En titrant son roman d’anticipation paru en 1953 Fahrenheit 451, Ray Bradbury faisait ainsi référence au point d’auto-inflammation, cette étape du non-retour de la passion destructrice du feu. Observer des flammes lécher le papier donne une idée de la rapidité de propagation d’un incendie, comme l’a douloureusement expérimentée la bibliothèque de Los Angeles le 29 avril 1986. Un demi-million de livres partis en fumée, 700.000 autres abîmés, un bilan si lourd, dû à la gourmandise du feu se frayant facilement un chemin dans les silos du Goodhue Building – du nom de son architecte – et l’effet encore plus dévastateur de l’eau envoyée par les centaines de pompiers mobilisés. L’antidote encore plus dangereux que le poison lui-même. L’effroyable spectacle s’est déroulé presque quasiment hors de vue des badauds, puisque l’autodafé malencontreux reste quasiment circonscrit au sein des murs de l’immeuble Art nouveau planté dans le Downtown de L.A. depuis les années 1920.
Un souvenir existe-t-il toujours si une des personnes qui le partageaient l’a oublié ?
La catastrophe sur laquelle enquête Susan Orlean ( Le Voleur d’orchidées) dans L.A. Bibliothèque est presque passée inaperçue dans le monde, l’explosion simultanée de Tchernobyl attirant davantage les regards du monde. La journaliste américaine, native de Cleveland mais Angeline d’adoption, a l’intelligence de nous rappeler l’importance d’un tel événement dans une société marquée par la diffusion de la connaissance. ” Les livres sont une sorte d’ADN culturel, c’est le code qui nous définit en tant que société, écrit-elle. Leur annihilation est une manière d’affirmer l’épilogue de sa culture, la disparition de son histoire, l’interruption de la continuité entre son passé et son avenir. Dépouiller une culture de ses livres, c’est la dépouiller de souvenirs communs (…). Pire qu’une condamnation à mort, c’est une condamnation à l’inexistence. ” Ne pas oublier, voilà l’objectif d’une investigation qui dépasse de loin le simple récit factuel de l’événement et le portrait de l’incendiaire présumé. Parce qu’il y a eu un coupable désigné en la personne de Harry Peak, jeune homme étrange ayant, comme beaucoup, les étoiles de Hollywood dans les yeux. Il sera relâché. Susan Orlean remonte sa piste.

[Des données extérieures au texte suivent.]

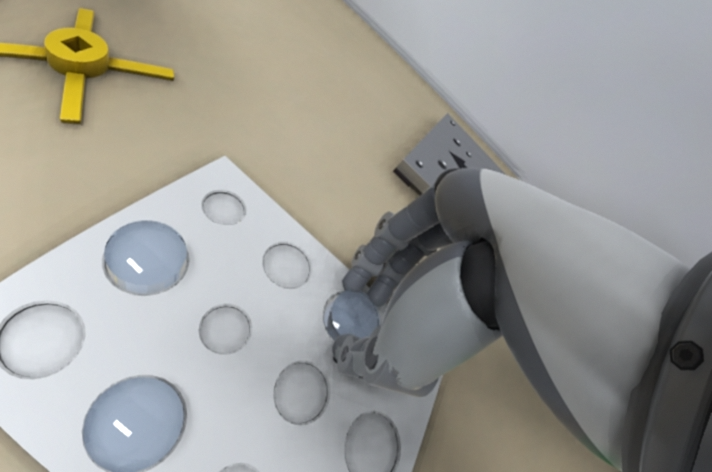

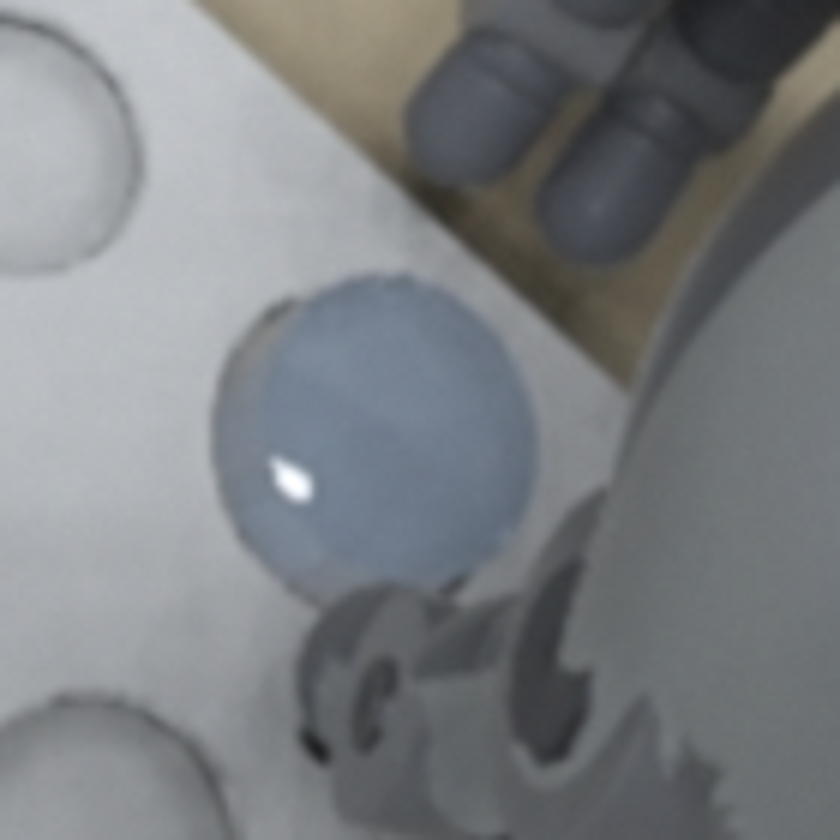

Mais L.A. Bibliothèque est avant tout une déclaration d’amour aux livres, et aux bibliothèques surtout. Avec en toile de fond ce jeu du chat et de la souris, l’auteure parcourt l’histoire du lieu depuis sa création en 1872, rendant grâce à cet égard à l’importance de ces lieux de diffusion du savoir. S’ils n’étaient que cela… Une bibliothèque publique, à l’heure actuelle, c’est bien plus qu’un organisme de conservation et de prêt de livres. Au fil de ses rencontres avec les responsables des lieux, les employés et usagers d’un bâtiment aujourd’hui profondément rénové, Susan Orlean dresse la carte d’identité d’un lieu de démocratie populaire, certes défendant l’enjeu de la lecture, mais aussi organisant des cours d’alphabétisation ou offrant aux sans-abri la chaleur et le réconfort des murs. Cette public library de Los Angeles, ce n’est pas qu’un bâtiment mais c’est un réseau d’antennes décentralisées dans cette ville tentaculaire où les villas cossues de Beverly Hills s’opposent aux quartiers populaires de South L.A. Un outil politique en soi.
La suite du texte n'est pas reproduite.